12. Oswyn Murray, “Marathon and the Philhellenes”, pp. 217-228. Murray suggests that John Stuart Mill’s 1846 remark that “the Battle of Marathon even as an event in English history, is more important that the Battle of Hastings,” reflects the strength of the Philhellenic attitude that was dominant in Britain, and much of Europe, from the late 18th to the last third of the 19th century. Byron promoted the legend of Marathon in his works, and Marathon was the highlight for some English travelers taking the grand tour. The enthusiasm for Marathon felt by the British is to be explained by the classical education enshrined in their schools. But in April 1870 Greek brigands captured and then murdered British diplomats who were visiting Marathon. Murray concludes that this event demystified the legend of Marathon and extinguished the Philhellenes’ ardor.
13. Paolo Desideri, “Ugo Foscolo and the memory of Marathon”, pp. 229-240. The great Italian poet , Ugolo Fuscolo (1778 -1827), was born on Zakynthos of a Greek mother and Italian father. Desideri maintains that Foscolo, who was proud of his Greek heritage, considered Marathon as a symbol for Italian national feeling.
14. Everett L. Wheeler, “Present but absent: Marathon in the tradition of western military thought”, pp. 241-268. Creasy ranked Marathon as the first of his fifteen decisive battles. Wheeler not only questions this preeminent status, but argues against the great numerical superiority of the Persians, the presence of Persian cavalry, and the capacity of the Greeks to carry out complicated encirclement maneuvers. Wheeler suggests that that the Greeks may have won by a surprise attack, but accepts that, despite the corrupt tradition concerning the battle, its importance remains untarnished.
15. Evangelos Venetis, “The Battle of Marathon and contemporary Iran”, pp. 269-274. Venetis demonstrates that Iranians since the mid-1920s have taken an interest in glories of ancient Iran. He argues that both secularists and traditionalists minimize the importance of the battle of Marathon. They regard the defeat as a minor event in Achaemenid history.

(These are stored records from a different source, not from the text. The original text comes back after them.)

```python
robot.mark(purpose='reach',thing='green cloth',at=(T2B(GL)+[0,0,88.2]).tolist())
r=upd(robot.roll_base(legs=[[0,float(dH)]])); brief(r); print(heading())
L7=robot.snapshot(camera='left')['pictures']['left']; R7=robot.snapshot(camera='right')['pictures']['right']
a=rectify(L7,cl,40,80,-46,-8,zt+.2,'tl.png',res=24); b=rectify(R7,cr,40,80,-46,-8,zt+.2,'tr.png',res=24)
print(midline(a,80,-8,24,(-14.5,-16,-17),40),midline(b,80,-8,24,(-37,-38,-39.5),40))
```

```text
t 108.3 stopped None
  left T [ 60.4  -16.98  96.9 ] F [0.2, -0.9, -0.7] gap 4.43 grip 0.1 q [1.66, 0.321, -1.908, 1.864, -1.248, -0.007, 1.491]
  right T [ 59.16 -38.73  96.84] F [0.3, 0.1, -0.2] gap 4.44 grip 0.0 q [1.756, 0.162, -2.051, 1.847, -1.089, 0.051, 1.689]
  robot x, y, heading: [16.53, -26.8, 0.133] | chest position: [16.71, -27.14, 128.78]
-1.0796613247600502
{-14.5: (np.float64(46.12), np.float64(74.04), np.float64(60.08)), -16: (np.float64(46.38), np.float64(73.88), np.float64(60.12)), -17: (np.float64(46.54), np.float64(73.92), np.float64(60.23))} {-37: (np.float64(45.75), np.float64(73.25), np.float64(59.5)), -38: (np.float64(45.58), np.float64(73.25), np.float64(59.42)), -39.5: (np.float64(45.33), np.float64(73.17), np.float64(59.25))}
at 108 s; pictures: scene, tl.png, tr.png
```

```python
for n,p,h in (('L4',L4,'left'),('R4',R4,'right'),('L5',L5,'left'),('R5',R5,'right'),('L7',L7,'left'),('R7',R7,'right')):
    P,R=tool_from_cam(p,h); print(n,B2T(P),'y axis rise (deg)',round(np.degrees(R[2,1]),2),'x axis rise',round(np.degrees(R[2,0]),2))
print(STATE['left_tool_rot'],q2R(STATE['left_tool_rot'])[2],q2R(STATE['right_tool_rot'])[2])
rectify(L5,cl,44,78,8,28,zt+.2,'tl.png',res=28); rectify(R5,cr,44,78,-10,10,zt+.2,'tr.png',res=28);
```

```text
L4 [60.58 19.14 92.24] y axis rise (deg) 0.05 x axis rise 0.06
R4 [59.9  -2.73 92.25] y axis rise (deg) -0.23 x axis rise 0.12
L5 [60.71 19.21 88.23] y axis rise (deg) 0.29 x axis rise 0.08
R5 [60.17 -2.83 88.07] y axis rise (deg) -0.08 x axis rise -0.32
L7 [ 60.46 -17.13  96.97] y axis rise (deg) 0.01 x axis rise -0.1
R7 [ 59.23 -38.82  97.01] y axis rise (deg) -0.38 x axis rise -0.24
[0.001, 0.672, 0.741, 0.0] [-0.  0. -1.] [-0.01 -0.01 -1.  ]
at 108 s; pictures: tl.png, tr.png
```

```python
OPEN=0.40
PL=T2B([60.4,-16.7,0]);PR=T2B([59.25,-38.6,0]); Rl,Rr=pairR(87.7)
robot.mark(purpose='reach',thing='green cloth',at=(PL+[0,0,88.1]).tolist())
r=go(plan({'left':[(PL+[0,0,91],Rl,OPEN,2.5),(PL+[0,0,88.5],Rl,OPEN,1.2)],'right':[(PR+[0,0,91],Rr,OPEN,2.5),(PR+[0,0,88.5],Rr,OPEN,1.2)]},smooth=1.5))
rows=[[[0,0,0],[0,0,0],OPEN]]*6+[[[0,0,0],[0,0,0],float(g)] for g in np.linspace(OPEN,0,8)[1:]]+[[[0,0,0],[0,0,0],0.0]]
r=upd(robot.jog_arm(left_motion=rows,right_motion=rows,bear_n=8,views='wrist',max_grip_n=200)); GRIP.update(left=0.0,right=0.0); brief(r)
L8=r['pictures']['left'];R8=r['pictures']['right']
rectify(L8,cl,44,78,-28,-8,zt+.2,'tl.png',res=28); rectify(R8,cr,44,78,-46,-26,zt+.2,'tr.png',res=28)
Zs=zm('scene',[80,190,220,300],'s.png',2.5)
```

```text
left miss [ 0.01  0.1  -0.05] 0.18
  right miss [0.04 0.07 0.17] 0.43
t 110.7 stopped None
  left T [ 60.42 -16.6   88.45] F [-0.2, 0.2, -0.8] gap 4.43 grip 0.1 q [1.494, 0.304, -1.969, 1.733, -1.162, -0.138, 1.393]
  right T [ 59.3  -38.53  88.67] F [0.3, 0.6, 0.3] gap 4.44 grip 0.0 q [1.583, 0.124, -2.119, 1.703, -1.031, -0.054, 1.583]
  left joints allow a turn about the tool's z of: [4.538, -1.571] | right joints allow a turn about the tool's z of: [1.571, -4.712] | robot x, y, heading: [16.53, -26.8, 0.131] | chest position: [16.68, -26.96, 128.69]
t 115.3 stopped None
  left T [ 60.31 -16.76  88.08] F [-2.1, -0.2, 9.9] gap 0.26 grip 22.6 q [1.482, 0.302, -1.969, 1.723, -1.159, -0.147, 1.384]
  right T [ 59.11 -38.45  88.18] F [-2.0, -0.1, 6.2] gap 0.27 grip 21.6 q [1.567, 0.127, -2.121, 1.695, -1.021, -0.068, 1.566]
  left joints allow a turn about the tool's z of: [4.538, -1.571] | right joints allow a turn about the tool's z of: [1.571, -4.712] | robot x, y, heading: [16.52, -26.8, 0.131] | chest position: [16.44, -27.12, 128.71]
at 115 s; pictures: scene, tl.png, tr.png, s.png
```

16. Iskra-Gencheva-Mikami, “‘Translating’ Marathon: the wondrous journey of the Greek battle of freedom to Japan” pp. 275-294. Gencheva-Mikami reviews Japanese publications on Marathon, beginning with the translation of Herodotus into Japanese in 1940-1941, and subsequent scholarly works on the battle. The Japanese equated the Marathonomachoi to 47 samurai, ronin, who committed suicide to defend the honor of their leader. Marathon races are popular in Japan and the battle has become a symbol for unity and Japanese values. The author adapts John Stuart Mill’s dictum (see above on ch. 12) so as to claim that the battle is an important event in Japan’s history.
The editors have cast a wide net in assembling these essays. As the title suggests the focus of this work is not on the battle but its impact, which ranges from the 5th century BC to the modern era. Marathon had a tremendous influence on Greek politics, relations between the Greeks and Romans, modern Philhellenism, and military thinking. The chapters are generally the work of eminent scholars and specialists in Greek and Roman history will benefit from these learned and well-edited essays. The two final contributions which deal with the impact of the Marathon tradition on Iranian and Japanese culture are fascinating but will be of less interest to students of classical antiquity.